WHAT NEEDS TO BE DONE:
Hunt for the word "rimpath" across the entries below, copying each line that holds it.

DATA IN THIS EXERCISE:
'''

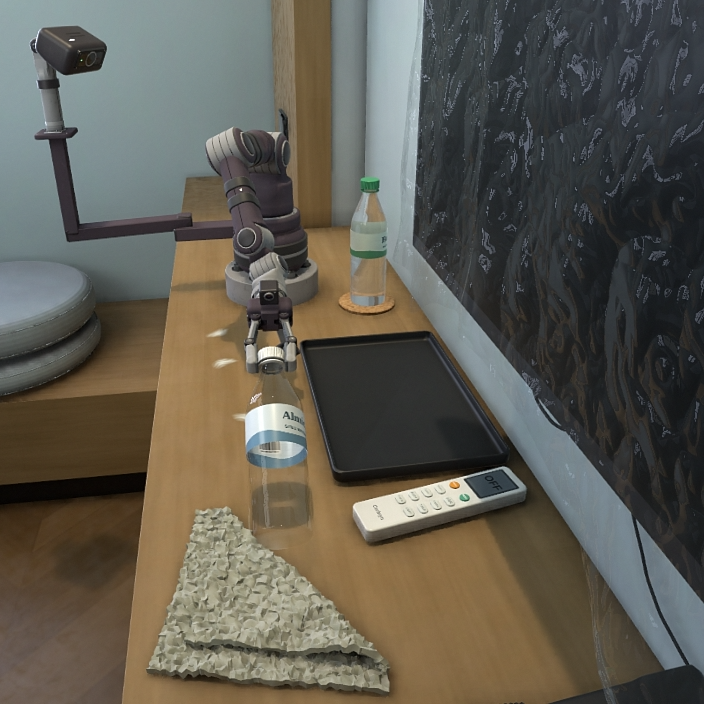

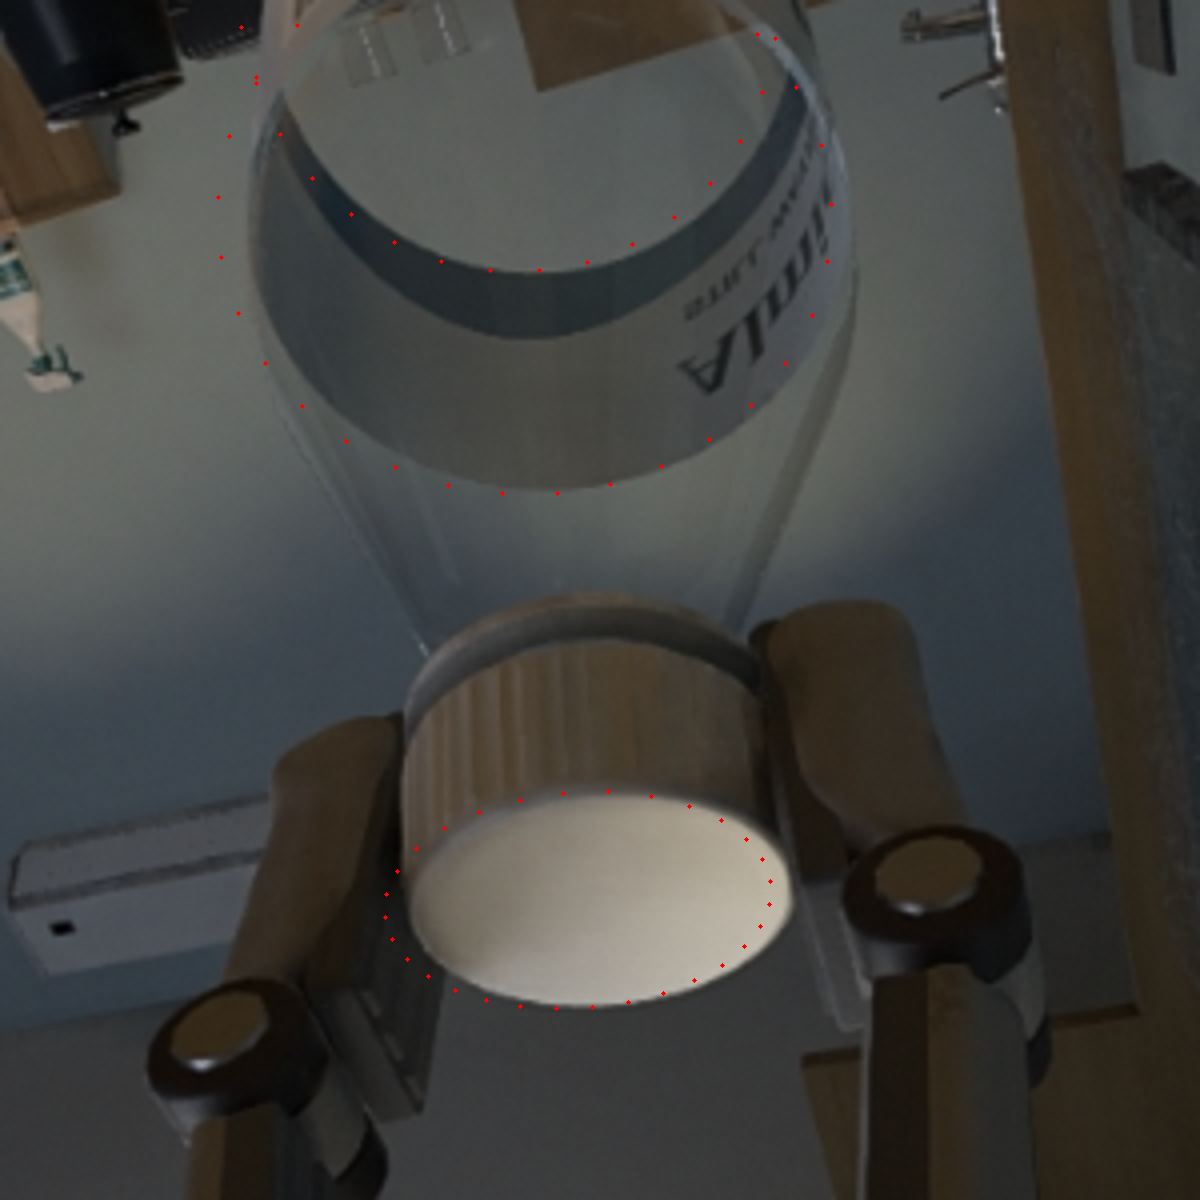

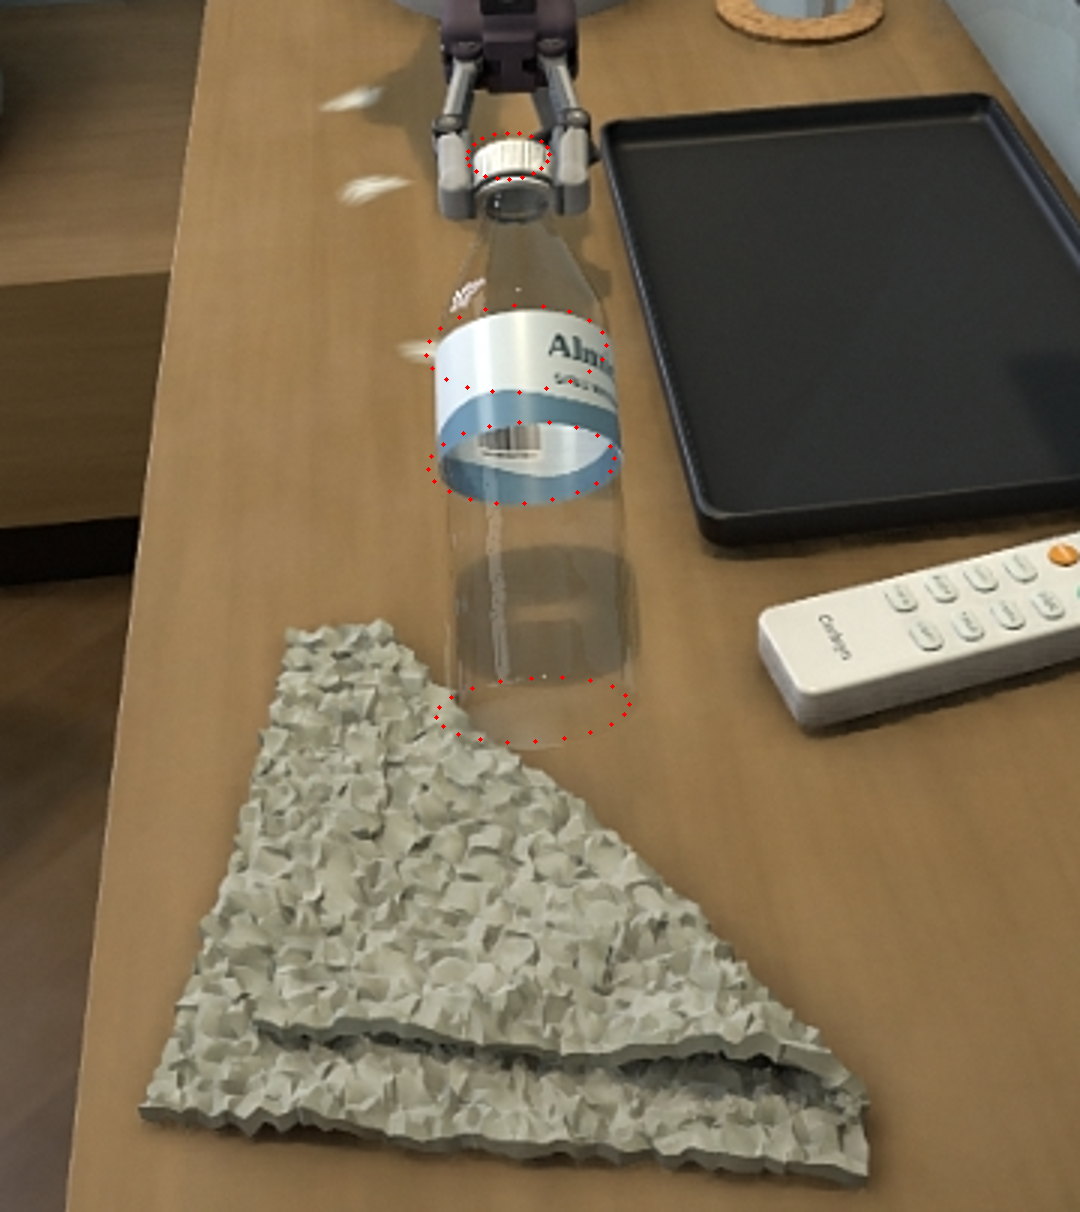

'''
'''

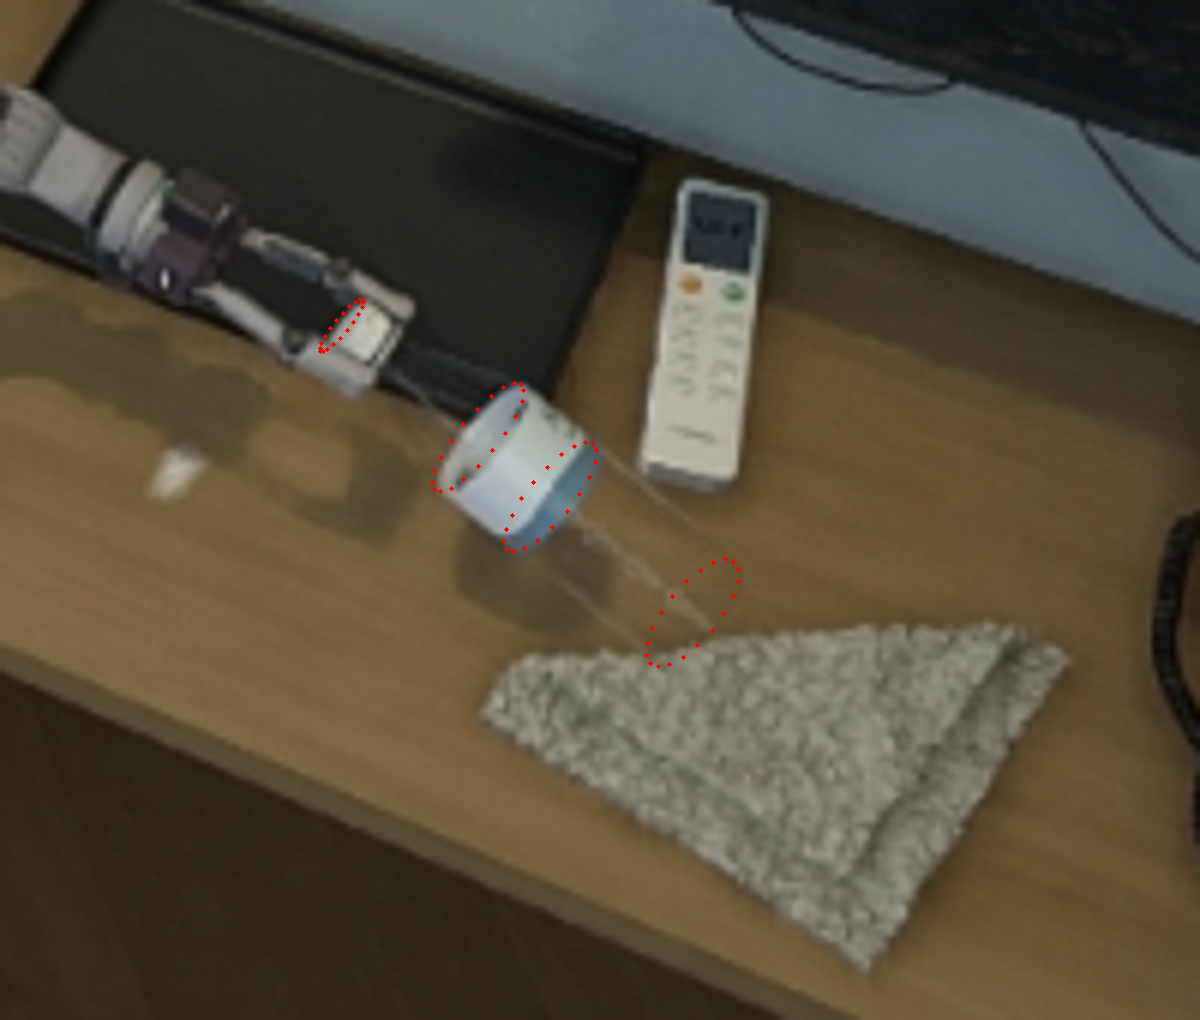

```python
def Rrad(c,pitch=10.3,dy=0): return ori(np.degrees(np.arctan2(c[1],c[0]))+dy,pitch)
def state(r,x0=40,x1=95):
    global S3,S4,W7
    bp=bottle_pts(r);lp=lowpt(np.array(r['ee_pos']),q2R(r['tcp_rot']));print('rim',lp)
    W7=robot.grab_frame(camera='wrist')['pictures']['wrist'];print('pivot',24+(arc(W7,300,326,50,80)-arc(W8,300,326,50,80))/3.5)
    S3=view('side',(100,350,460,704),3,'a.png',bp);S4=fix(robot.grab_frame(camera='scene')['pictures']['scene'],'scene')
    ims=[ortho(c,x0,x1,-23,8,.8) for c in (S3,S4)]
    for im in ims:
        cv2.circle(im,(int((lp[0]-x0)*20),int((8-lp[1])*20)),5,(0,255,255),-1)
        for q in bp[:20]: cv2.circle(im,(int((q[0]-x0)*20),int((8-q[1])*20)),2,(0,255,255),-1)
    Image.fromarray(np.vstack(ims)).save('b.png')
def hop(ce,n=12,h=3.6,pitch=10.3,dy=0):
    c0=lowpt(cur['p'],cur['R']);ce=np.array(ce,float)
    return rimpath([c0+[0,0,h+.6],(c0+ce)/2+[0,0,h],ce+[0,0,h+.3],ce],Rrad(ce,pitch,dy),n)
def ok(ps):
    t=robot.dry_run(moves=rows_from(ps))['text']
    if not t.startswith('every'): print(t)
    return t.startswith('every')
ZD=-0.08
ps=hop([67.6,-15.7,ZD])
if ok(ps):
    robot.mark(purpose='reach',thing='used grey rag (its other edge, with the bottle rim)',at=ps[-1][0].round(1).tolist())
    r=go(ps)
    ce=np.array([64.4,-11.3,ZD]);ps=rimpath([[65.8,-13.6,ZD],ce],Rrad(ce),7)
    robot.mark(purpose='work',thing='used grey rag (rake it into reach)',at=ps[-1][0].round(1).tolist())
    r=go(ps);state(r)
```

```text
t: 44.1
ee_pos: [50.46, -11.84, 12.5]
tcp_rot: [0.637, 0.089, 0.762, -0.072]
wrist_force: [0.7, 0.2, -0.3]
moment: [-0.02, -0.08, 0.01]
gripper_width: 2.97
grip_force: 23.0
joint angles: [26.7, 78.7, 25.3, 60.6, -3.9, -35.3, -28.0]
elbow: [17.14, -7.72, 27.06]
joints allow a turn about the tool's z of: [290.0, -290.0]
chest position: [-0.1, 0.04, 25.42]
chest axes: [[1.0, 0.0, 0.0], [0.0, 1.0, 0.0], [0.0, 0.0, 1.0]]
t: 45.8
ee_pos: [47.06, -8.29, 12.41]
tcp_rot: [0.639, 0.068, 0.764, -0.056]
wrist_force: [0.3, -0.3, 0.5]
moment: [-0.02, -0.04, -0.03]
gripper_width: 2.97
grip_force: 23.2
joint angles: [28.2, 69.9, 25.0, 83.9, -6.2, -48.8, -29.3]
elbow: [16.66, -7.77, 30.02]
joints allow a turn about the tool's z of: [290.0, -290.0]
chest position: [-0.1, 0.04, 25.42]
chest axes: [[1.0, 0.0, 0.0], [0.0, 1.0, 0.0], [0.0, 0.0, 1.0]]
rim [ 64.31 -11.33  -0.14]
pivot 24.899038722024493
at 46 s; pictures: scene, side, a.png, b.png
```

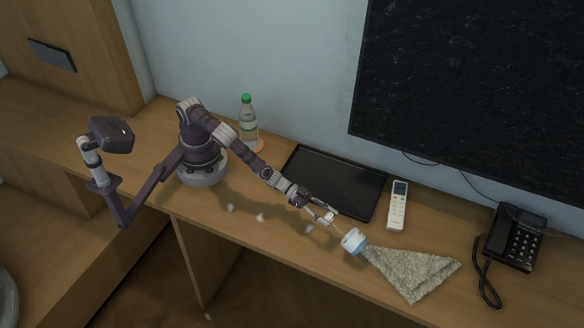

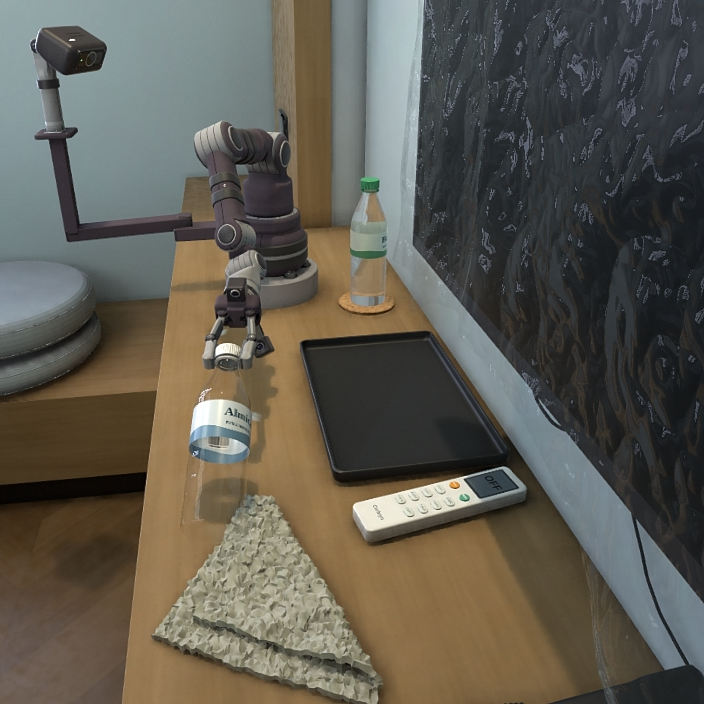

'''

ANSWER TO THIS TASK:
    return rimpath([c0+[0,0,h+.6],(c0+ce)/2+[0,0,h],ce+[0,0,h+.3],ce],Rrad(ce,pitch,dy),n)
    ce=np.array([64.4,-11.3,ZD]);ps=rimpath([[65.8,-13.6,ZD],ce],Rrad(ce),7)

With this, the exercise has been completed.